As civilian agencies disconnected Monday from the SolarWinds’ Orion platform under government orders, the Department of Defense declined to comment on whether its systems are among those across several government agencies reportedly accessed by hackers affiliated with Russia’s foreign intelligence agency. SolarWinds counts all five military services, the Pentagon and the National Security Agency among its clientele for the network management platform, and said Monday in a Securities and Exchange Commission filing that the hack between March and June affected 18,000 customers — both government agencies and businesses.

With agencies just now unplugging from the platform, the extended time that hackers potentially had access to government emails and other information particularly alarmed experts.

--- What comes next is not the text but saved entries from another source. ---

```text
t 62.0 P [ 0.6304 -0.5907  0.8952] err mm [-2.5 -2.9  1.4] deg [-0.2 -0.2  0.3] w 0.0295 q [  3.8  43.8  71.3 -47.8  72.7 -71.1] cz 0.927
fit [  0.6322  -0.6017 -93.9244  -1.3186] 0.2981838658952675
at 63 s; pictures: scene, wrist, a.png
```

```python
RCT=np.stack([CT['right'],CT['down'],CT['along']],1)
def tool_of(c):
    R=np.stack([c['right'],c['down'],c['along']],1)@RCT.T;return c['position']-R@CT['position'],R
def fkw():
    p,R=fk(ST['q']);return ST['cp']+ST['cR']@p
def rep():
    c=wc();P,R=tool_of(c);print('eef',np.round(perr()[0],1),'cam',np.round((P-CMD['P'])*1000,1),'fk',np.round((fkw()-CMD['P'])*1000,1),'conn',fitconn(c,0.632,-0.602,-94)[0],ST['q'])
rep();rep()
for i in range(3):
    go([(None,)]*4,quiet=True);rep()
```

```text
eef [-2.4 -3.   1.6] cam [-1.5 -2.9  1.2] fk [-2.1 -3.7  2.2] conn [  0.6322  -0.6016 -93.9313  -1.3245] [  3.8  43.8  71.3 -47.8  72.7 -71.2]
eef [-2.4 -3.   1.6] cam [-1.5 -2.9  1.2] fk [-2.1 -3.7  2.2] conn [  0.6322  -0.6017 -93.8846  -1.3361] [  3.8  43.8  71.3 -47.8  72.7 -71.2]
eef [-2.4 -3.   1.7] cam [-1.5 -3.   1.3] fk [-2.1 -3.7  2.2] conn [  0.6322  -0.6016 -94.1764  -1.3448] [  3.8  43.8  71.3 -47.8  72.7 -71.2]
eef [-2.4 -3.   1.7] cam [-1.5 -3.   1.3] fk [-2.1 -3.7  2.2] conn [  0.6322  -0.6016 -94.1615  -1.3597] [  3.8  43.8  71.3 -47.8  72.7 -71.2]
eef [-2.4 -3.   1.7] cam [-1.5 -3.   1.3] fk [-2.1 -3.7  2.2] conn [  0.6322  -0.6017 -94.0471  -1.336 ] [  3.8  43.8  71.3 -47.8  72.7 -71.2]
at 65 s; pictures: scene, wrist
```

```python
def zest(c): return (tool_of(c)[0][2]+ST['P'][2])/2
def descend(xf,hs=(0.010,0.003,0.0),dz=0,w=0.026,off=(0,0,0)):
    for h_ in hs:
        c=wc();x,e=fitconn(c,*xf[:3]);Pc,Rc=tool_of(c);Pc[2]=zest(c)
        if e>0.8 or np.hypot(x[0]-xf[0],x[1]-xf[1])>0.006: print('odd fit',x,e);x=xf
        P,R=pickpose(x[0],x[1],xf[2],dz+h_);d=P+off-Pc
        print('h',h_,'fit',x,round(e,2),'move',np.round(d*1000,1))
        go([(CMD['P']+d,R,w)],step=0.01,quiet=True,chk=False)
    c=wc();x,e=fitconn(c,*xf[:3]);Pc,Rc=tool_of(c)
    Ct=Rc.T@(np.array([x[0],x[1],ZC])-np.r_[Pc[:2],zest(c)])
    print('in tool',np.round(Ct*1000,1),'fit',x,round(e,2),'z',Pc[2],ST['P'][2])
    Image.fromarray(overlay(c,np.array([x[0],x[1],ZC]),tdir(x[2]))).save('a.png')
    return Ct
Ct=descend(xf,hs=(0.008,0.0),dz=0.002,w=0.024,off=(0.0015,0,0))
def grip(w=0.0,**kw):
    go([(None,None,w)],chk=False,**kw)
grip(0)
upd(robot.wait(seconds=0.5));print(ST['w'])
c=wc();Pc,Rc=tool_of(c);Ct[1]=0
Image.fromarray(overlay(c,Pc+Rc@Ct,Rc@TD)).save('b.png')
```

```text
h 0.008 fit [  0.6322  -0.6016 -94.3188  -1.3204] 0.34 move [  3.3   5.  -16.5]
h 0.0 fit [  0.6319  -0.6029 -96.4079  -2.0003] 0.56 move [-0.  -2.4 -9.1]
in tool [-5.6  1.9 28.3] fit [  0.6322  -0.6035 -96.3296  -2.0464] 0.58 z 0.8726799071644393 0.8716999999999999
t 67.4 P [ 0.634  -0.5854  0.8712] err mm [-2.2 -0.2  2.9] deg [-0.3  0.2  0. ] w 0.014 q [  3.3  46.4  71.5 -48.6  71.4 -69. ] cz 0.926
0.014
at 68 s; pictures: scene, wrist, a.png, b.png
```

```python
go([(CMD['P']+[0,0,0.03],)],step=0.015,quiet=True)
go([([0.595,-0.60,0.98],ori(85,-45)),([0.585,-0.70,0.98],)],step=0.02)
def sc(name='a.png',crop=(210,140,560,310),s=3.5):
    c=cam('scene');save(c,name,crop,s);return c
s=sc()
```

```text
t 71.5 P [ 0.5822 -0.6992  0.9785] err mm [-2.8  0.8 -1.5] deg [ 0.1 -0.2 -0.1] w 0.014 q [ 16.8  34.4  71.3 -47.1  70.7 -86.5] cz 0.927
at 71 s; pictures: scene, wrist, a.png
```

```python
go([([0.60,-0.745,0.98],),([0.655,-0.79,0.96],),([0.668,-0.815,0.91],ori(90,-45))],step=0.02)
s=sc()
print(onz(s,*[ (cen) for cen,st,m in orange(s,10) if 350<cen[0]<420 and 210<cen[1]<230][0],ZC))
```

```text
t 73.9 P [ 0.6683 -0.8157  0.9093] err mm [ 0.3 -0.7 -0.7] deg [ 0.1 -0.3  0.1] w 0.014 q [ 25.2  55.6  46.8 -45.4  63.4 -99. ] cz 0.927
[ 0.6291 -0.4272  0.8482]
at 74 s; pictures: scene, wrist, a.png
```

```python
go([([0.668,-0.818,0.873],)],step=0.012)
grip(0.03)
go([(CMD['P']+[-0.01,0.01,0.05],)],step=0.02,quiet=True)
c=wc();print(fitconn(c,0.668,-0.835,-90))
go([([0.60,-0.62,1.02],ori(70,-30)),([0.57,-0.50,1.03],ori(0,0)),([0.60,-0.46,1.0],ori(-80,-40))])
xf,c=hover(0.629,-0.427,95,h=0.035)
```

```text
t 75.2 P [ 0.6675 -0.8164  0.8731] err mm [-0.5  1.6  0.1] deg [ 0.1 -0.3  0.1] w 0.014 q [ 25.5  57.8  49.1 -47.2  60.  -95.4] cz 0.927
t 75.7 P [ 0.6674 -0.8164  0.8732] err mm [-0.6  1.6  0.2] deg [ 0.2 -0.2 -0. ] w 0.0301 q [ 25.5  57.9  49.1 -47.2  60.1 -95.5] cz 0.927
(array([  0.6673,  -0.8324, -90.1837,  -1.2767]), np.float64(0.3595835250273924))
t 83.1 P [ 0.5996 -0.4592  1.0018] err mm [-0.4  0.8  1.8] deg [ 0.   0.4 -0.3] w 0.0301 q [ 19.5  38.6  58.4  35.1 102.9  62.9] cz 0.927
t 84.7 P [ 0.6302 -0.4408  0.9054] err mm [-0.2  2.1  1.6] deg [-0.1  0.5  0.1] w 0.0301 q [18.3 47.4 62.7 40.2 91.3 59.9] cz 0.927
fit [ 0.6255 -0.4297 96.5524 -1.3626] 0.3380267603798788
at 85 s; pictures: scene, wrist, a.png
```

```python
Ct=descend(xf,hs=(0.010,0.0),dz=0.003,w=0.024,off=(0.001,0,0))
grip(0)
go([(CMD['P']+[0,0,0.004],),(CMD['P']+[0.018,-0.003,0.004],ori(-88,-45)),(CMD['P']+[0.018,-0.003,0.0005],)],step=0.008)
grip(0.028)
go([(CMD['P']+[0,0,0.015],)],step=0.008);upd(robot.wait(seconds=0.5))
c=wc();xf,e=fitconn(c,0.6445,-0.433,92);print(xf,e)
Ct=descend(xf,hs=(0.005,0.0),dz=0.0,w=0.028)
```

“This is just the price that the Department of Defense, the intelligence community and the U.S. government, writ large, are going to pay over and over for their continued and increasing reliance on, at its core, code that someone else wrote and tested on their network” (as opposed to code that they wrote and they tested), said Philip Reiner, CEO of the Institute for Security and Technology, who also formerly served at DoD and on the National Security Council.

“As the Department of Defense continues to expand its trust in third-party products and services, because it has no choice, really, this will only get worse. Trust is a transitive property, and threat actors know this, which is why they take advantage of it.”

The Navy and Army referred questions to the Department of Defense, which declined to comment. A spokesperson for the chief information officer of the Air Force did not respond right away to a request for comment.

A U.S. Cyber Command spokesperson said the command is assessing the issue. “U.S. Cyber Command is postured for swift action should any defense networks be compromised. We are in close coordination with our interagency, coalition, industry and academic partners to assess and mitigate this issue.”

Reuters, which first reported the breach, identified the departments of Commerce, Treasury and Homeland Security as agencies that hackers infiltrated. The Washington Post reported that the group behind the intrusions was APT29, which is associated with the SVR, Russia’s foreign intelligence agency.

Reuters reported that the breach was severe enough for the National Security Council to call an emergency meeting. The Wall Street Journal reported Monday that “national security agencies and defense contractors” were among the breached organizations. FireEye, a cybersecurity company with significant federal contracts, announced last week that hackers broke into its servers, which the Washington Post attributed to the same Russian outfit.